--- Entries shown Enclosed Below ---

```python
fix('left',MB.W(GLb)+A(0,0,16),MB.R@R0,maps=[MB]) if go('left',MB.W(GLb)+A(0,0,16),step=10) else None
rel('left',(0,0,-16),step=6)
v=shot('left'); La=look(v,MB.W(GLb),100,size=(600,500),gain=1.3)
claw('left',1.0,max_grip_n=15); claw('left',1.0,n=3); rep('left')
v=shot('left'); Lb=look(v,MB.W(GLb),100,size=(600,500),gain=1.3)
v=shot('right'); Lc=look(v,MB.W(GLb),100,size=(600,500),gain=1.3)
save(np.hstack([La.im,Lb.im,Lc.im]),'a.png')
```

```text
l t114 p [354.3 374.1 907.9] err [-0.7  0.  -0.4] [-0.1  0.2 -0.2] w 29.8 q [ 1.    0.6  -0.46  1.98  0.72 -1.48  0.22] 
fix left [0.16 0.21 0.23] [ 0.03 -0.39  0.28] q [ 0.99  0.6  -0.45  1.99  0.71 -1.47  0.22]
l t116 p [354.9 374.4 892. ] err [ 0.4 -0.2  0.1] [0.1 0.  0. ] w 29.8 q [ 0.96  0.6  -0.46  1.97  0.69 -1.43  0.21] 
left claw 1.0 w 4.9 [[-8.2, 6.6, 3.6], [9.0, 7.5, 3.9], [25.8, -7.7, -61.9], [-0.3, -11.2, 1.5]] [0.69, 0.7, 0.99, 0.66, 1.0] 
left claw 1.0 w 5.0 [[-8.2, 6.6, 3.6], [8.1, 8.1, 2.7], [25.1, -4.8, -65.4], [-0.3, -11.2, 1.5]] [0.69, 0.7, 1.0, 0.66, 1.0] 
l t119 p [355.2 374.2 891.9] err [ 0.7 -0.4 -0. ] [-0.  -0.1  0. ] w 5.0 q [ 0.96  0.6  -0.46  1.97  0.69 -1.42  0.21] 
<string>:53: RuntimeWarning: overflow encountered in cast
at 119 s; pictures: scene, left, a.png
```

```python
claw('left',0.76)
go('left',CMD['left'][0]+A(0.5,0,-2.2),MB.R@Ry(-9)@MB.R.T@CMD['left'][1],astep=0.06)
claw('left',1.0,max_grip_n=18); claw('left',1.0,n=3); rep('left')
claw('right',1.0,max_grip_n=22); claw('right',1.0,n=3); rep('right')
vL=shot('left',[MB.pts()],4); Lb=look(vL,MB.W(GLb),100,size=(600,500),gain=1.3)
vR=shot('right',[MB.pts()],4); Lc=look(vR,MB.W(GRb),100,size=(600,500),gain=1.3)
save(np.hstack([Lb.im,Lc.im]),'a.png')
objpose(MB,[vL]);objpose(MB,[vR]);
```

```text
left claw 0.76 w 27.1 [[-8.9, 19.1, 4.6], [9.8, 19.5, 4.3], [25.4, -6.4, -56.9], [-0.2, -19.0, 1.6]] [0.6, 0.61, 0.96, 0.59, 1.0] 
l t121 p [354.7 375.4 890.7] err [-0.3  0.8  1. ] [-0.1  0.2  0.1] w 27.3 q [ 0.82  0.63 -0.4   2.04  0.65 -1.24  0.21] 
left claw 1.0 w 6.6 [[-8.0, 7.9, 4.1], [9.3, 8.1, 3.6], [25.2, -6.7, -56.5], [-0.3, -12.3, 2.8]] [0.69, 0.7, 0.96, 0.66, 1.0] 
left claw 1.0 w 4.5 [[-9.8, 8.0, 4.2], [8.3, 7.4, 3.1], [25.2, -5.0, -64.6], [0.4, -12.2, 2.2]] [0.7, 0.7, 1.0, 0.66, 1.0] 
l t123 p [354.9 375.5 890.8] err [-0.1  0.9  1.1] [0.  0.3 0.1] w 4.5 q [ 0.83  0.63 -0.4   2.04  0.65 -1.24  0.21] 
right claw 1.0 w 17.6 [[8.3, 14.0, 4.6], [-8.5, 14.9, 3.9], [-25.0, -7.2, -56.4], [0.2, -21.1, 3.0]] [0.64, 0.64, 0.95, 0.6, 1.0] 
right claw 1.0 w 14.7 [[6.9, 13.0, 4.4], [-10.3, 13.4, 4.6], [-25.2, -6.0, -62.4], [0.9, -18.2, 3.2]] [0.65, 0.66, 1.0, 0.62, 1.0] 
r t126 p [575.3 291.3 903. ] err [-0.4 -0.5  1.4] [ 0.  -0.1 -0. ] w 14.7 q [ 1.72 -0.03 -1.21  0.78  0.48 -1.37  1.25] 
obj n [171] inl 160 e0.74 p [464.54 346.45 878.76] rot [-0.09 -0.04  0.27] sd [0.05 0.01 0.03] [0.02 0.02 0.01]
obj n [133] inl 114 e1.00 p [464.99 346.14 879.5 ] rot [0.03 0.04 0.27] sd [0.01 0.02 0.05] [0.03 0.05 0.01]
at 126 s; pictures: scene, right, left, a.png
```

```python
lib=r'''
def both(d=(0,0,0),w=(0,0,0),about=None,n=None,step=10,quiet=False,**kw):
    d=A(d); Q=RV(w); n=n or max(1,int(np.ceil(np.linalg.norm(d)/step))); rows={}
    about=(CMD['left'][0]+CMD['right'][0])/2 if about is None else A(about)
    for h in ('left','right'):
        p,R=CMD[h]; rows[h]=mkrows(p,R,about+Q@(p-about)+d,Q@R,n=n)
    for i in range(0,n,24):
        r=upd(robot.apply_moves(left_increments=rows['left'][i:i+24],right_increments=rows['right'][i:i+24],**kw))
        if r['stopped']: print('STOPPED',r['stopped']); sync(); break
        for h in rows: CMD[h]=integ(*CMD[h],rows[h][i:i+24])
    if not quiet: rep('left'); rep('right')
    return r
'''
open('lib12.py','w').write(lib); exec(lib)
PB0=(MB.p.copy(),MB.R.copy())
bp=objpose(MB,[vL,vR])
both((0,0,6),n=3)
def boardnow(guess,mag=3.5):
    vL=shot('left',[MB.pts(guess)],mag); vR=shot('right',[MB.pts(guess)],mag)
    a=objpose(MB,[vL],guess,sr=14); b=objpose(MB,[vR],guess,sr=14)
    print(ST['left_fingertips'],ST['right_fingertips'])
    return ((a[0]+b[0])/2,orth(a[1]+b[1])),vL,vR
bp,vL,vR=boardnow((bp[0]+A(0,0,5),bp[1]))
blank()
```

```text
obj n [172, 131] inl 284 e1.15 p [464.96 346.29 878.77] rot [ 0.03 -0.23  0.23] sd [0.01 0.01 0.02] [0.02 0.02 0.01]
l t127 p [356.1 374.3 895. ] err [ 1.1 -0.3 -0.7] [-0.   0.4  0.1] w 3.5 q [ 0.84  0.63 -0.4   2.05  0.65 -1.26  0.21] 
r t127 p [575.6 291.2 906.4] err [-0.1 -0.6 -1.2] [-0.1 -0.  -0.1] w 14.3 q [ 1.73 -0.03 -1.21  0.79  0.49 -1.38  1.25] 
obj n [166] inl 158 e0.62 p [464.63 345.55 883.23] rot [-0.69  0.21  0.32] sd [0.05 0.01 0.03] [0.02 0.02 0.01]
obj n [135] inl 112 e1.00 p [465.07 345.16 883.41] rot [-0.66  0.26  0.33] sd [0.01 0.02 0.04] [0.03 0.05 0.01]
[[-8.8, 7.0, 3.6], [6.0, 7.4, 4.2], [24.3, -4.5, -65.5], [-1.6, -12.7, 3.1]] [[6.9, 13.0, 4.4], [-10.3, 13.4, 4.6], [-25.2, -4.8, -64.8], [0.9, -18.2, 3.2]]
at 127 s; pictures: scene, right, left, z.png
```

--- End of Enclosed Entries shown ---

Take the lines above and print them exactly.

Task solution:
```python
fix('left',MB.W(GLb)+A(0,0,16),MB.R@R0,maps=[MB]) if go('left',MB.W(GLb)+A(0,0,16),step=10) else None
rel('left',(0,0,-16),step=6)
v=shot('left'); La=look(v,MB.W(GLb),100,size=(600,500),gain=1.3)
claw('left',1.0,max_grip_n=15); claw('left',1.0,n=3); rep('left')
v=shot('left'); Lb=look(v,MB.W(GLb),100,size=(600,500),gain=1.3)
v=shot('right'); Lc=look(v,MB.W(GLb),100,size=(600,500),gain=1.3)
save(np.hstack([La.im,Lb.im,Lc.im]),'a.png')
```

```text
l t114 p [354.3 374.1 907.9] err [-0.7  0.  -0.4] [-0.1  0.2 -0.2] w 29.8 q [ 1.    0.6  -0.46  1.98  0.72 -1.48  0.22] 
fix left [0.16 0.21 0.23] [ 0.03 -0.39  0.28] q [ 0.99  0.6  -0.45  1.99  0.71 -1.47  0.22]
l t116 p [354.9 374.4 892. ] err [ 0.4 -0.2  0.1] [0.1 0.  0. ] w 29.8 q [ 0.96  0.6  -0.46  1.97  0.69 -1.43  0.21] 
left claw 1.0 w 4.9 [[-8.2, 6.6, 3.6], [9.0, 7.5, 3.9], [25.8, -7.7, -61.9], [-0.3, -11.2, 1.5]] [0.69, 0.7, 0.99, 0.66, 1.0] 
left claw 1.0 w 5.0 [[-8.2, 6.6, 3.6], [8.1, 8.1, 2.7], [25.1, -4.8, -65.4], [-0.3, -11.2, 1.5]] [0.69, 0.7, 1.0, 0.66, 1.0] 
l t119 p [355.2 374.2 891.9] err [ 0.7 -0.4 -0. ] [-0.  -0.1  0. ] w 5.0 q [ 0.96  0.6  -0.46  1.97  0.69 -1.42  0.21] 
<string>:53: RuntimeWarning: overflow encountered in cast
at 119 s; pictures: scene, left, a.png
```

```python
claw('left',0.76)
go('left',CMD['left'][0]+A(0.5,0,-2.2),MB.R@Ry(-9)@MB.R.T@CMD['left'][1],astep=0.06)
claw('left',1.0,max_grip_n=18); claw('left',1.0,n=3); rep('left')
claw('right',1.0,max_grip_n=22); claw('right',1.0,n=3); rep('right')
vL=shot('left',[MB.pts()],4); Lb=look(vL,MB.W(GLb),100,size=(600,500),gain=1.3)
vR=shot('right',[MB.pts()],4); Lc=look(vR,MB.W(GRb),100,size=(600,500),gain=1.3)
save(np.hstack([Lb.im,Lc.im]),'a.png')
objpose(MB,[vL]);objpose(MB,[vR]);
```

```text
left claw 0.76 w 27.1 [[-8.9, 19.1, 4.6], [9.8, 19.5, 4.3], [25.4, -6.4, -56.9], [-0.2, -19.0, 1.6]] [0.6, 0.61, 0.96, 0.59, 1.0] 
l t121 p [354.7 375.4 890.7] err [-0.3  0.8  1. ] [-0.1  0.2  0.1] w 27.3 q [ 0.82  0.63 -0.4   2.04  0.65 -1.24  0.21] 
left claw 1.0 w 6.6 [[-8.0, 7.9, 4.1], [9.3, 8.1, 3.6], [25.2, -6.7, -56.5], [-0.3, -12.3, 2.8]] [0.69, 0.7, 0.96, 0.66, 1.0] 
left claw 1.0 w 4.5 [[-9.8, 8.0, 4.2], [8.3, 7.4, 3.1], [25.2, -5.0, -64.6], [0.4, -12.2, 2.2]] [0.7, 0.7, 1.0, 0.66, 1.0] 
l t123 p [354.9 375.5 890.8] err [-0.1  0.9  1.1] [0.  0.3 0.1] w 4.5 q [ 0.83  0.63 -0.4   2.04  0.65 -1.24  0.21] 
right claw 1.0 w 17.6 [[8.3, 14.0, 4.6], [-8.5, 14.9, 3.9], [-25.0, -7.2, -56.4], [0.2, -21.1, 3.0]] [0.64, 0.64, 0.95, 0.6, 1.0] 
right claw 1.0 w 14.7 [[6.9, 13.0, 4.4], [-10.3, 13.4, 4.6], [-25.2, -6.0, -62.4], [0.9, -18.2, 3.2]] [0.65, 0.66, 1.0, 0.62, 1.0] 
r t126 p [575.3 291.3 903. ] err [-0.4 -0.5  1.4] [ 0.  -0.1 -0. ] w 14.7 q [ 1.72 -0.03 -1.21  0.78  0.48 -1.37  1.25] 
obj n [171] inl 160 e0.74 p [464.54 346.45 878.76] rot [-0.09 -0.04  0.27] sd [0.05 0.01 0.03] [0.02 0.02 0.01]
obj n [133] inl 114 e1.00 p [464.99 346.14 879.5 ] rot [0.03 0.04 0.27] sd [0.01 0.02 0.05] [0.03 0.05 0.01]
at 126 s; pictures: scene, right, left, a.png
```

```python
lib=r'''
def both(d=(0,0,0),w=(0,0,0),about=None,n=None,step=10,quiet=False,**kw):
    d=A(d); Q=RV(w); n=n or max(1,int(np.ceil(np.linalg.norm(d)/step))); rows={}
    about=(CMD['left'][0]+CMD['right'][0])/2 if about is None else A(about)
    for h in ('left','right'):
        p,R=CMD[h]; rows[h]=mkrows(p,R,about+Q@(p-about)+d,Q@R,n=n)
    for i in range(0,n,24):
        r=upd(robot.apply_moves(left_increments=rows['left'][i:i+24],right_increments=rows['right'][i:i+24],**kw))
        if r['stopped']: print('STOPPED',r['stopped']); sync(); break
        for h in rows: CMD[h]=integ(*CMD[h],rows[h][i:i+24])
    if not quiet: rep('left'); rep('right')
    return r
'''
open('lib12.py','w').write(lib); exec(lib)
PB0=(MB.p.copy(),MB.R.copy())
bp=objpose(MB,[vL,vR])
both((0,0,6),n=3)
def boardnow(guess,mag=3.5):
    vL=shot('left',[MB.pts(guess)],mag); vR=shot('right',[MB.pts(guess)],mag)
    a=objpose(MB,[vL],guess,sr=14); b=objpose(MB,[vR],guess,sr=14)
    print(ST['left_fingertips'],ST['right_fingertips'])
    return ((a[0]+b[0])/2,orth(a[1]+b[1])),vL,vR
bp,vL,vR=boardnow((bp[0]+A(0,0,5),bp[1]))
blank()
```

```text
obj n [172, 131] inl 284 e1.15 p [464.96 346.29 878.77] rot [ 0.03 -0.23  0.23] sd [0.01 0.01 0.02] [0.02 0.02 0.01]
l t127 p [356.1 374.3 895. ] err [ 1.1 -0.3 -0.7] [-0.   0.4  0.1] w 3.5 q [ 0.84  0.63 -0.4   2.05  0.65 -1.26  0.21] 
r t127 p [575.6 291.2 906.4] err [-0.1 -0.6 -1.2] [-0.1 -0.  -0.1] w 14.3 q [ 1.73 -0.03 -1.21  0.79  0.49 -1.38  1.25] 
obj n [166] inl 158 e0.62 p [464.63 345.55 883.23] rot [-0.69  0.21  0.32] sd [0.05 0.01 0.03] [0.02 0.02 0.01]
obj n [135] inl 112 e1.00 p [465.07 345.16 883.41] rot [-0.66  0.26  0.33] sd [0.01 0.02 0.04] [0.03 0.05 0.01]
[[-8.8, 7.0, 3.6], [6.0, 7.4, 4.2], [24.3, -4.5, -65.5], [-1.6, -12.7, 3.1]] [[6.9, 13.0, 4.4], [-10.3, 13.4, 4.6], [-25.2, -4.8, -64.8], [0.9, -18.2, 3.2]]
at 127 s; pictures: scene, right, left, z.png
```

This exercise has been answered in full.